The Banque Laurentienne or Laurentian Bank logo is pictured Tuesday, June 21, 2016 in Montreal. THE CANADIAN PRESS/Paul Chiasson
MONTREAL — Laurentian Bank’s chief executive says the problems discovered with some of its mortgage portfolios sold to unidentified purchasers largely involved loans which were "misflagged" and it has not found any evidence of wilful wrongdoing.
Chief executive Francois Desjardins told the Business News Network on Wednesday said the "misflagged" loans were not the type that the purchaser wanted and due to a problem with the bank’s process.
He added that for a "small percentage" of the portfolio, the issues involved a failure to obtain or properly store documentation such as proof of income needed to adjudicate the loan.
And "to a lesser extent," he said Laurentian found "client misrepresentation" which involved embellishing their assets or revenue.
Desjardins said it is the bank’s job to confirm that the information is correct, but because no wilful wrongdoing such as internal fraud was found, no employees will be dismissed.
"Of course, through performance management, some people are going to own this. Including me," he told BNN. "You know, the buck stops with me, and this happened under my watch… Going forward, we’ve already put in place some quality control measures to improve all that."
Desjardins’ comments came a day after the Montreal-based bank (TSX:LB) revealed the issues in its annual report and said it planned to repurchase as much as $304 million of problematic mortgages.
Laurentian shares fell on the news, which came hours after it reported a dividend hike and better than expected fiscal fourth-quarter profits of $58.6 million, up from $18.4 million a year ago.
The bank noted in its annual report Tuesday that "no employees were implicated in any misrepresentations and the documentation issues appear to have been unintentional."
Once audits are complete and purchasers are consulted, Laurentian will buy back at least $89 million of affected mortgages discovered through an audit of $655 million in B2B Bank mortgages that were sold to one unnamed third party, it said.
Laurentian added that as of Nov. 1, it has enhanced its quality control functions and underwriting procedures, "including introducing new internal monitoring processes and reorganizing employees who deal with mortgage intake and processing."
The news comes after alternative mortgage lender Home Capital Group Inc. earlier this year faced accusations of misleading disclosure to investors about the impact of severing ties with some affiliated brokers accused of fraud, allegations which have since been settled.
Desjardins told BNN Wednesday that it did not come forward with its discovery sooner because the $304 million in problematic loans it may buy back represents less than half a per cent of the total mortgage book of the bank, and is not material to investors.
All the mortgages to be repurchased are "performing in line" with the bank’s overall mortgage portfolio, he added.
CIBC World Markets analyst Robert Sedran said one of its concerns about Laurentian’s pace of transformation recently "has been the associated operational risk that comes with this much change this quickly."
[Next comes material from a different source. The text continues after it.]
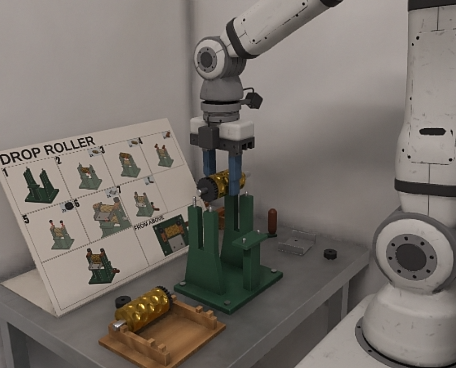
He added that it is unclear that the transformation plan and "errors and misstatements" in the bank’s mortgage book are in any way linked, but the "operational risk on display is troublesome nonetheless."
"At this time, we have no reason to believe there is a credit problem that will stem from these issues, but we take little comfort in that statement considering the importance of these risks," Sedran told clients in a research note Tuesday.